House debates

Monday, 21 June 2021

Bills

Appropriation Bill (No. 1) 2021-2022; Consideration in Detail

12:07 pm

Photo of Ged KearneyGed Kearney (Cooper, Australian Labor Party, Shadow Assistant Minister for Health and Ageing) Share this | Hansard source

We've had a very wide range of issues and questions raised for the minister today, and I thank him for being present and doing his best to answer those questions. I want to focus on aged care. If we are honest, the way the Morrison government has responded to aged care is entirely symptomatic of its whole eight years of government: it only seems to act when it has it's back to a wall; it only acts to fix political problems and then, all too often, its response is too little too late. After eight years of neglect the Morrison government had to call a royal commission—effectively into its own handling of aged care. After the incredibly hard work of the royal commission—months of work, in fact—and 148 recommendations it's clear to everyone that the government's response falls short of solving a number of key issues within the sector and fails to deliver enduring improvements and reforms for the long term.
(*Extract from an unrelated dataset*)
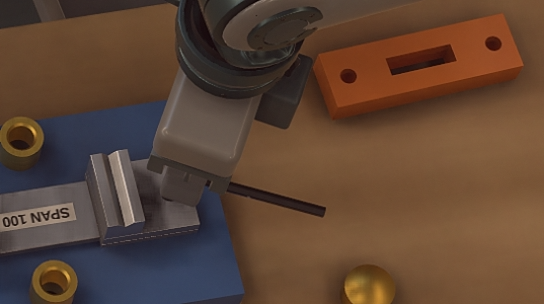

The government claims that it has accepted or accepted in principle 126 of the royal commissions 148 recommendations. But even when they say they've fully accepted a recommendation it doesn't actually mean they're going to implement it in full. When you look at the details in their response, times are pushed back, sometimes by years, and key sections of recommendations are often excluded. Sometimes they say they have accepted a recommendation, and their response doesn't even pretend to match it. That's a weird definition of 'accept'.

Let's look at the key areas of concern—firstly, staffing levels and minutes of care. In recommendation 86 the minimum staff time standard for residential care sets out two phases of mandatory minimum care minutes in residential aged care. The first phase mandates a minimum of 200 total care minutes per resident per day, but not until July 2022. The second phase increases this to 215 total care minutes by July 2024. The second phase also includes an all-important requirement to have a registered nurse on site 24/7. So why is the government only implementing the first phase or stage of this recommendation? Why have they ignored the second phase and the crucial step of having a registered nurse on site 24/7? Can the minister explain how the government has accepted this recommendation when only actually doing half of it? Secondly, we know that nothing will change without reform to the workforce, yet there was nothing in the budget to improve wages for overstretched, undervalued aged-care workers.

To the Minister for Health and Aged Care: while answering a question at question time on Thursday, 13 May, in response to a question about whether the government have a plan to increase aged-care workers' wages, the minister said: 'There is in relation to this $3.2 billion which goes to the $10 a day uplift fee that will flow through to our staff. This is absolutely directly about wages; $3.2 billion which goes to the ability to provide additional support to our personal care workers and for our nurses. That's how they're paid. That's how they're paid. They aren't paid directly by government; they're paid by people who employ them. And that is providing support to employers to support the employed.'

How will this money actually increase the wages of workers? How will the minister ensure that it does flow through to staff? Is there actually a plan or no plan to increase workers' wages? What measure is there to ensure that providers use this money for wages? Is there any mechanism to enforce this? The royal commission clearly stated that the wages of aged-care workers were too low. It's clear that we won't be able to attract the workers needed to fill demand until this issue is resolved. What is the government doing to raise aged-care workers' wages so they're fairly and justly recognised for the hard work that they do?

Finally, on vaccinations, we're almost four months into the government's vaccine rollout strategy and still less than three per cent of Australians have been fully vaccinated. The latest advice from ATAGI and the impact on the AstraZeneca rollout will be yet a further brake on this desperately slow, desperately behind vaccine rollout strategy. This is particularly an issue for aged-care workers. Can the minister confirm that only 11 per cent of the aged-are workforce are fully vaccinated and what is their plan to ensure that this critical workforce will have their vaccinations without them having to go on their own to that GP?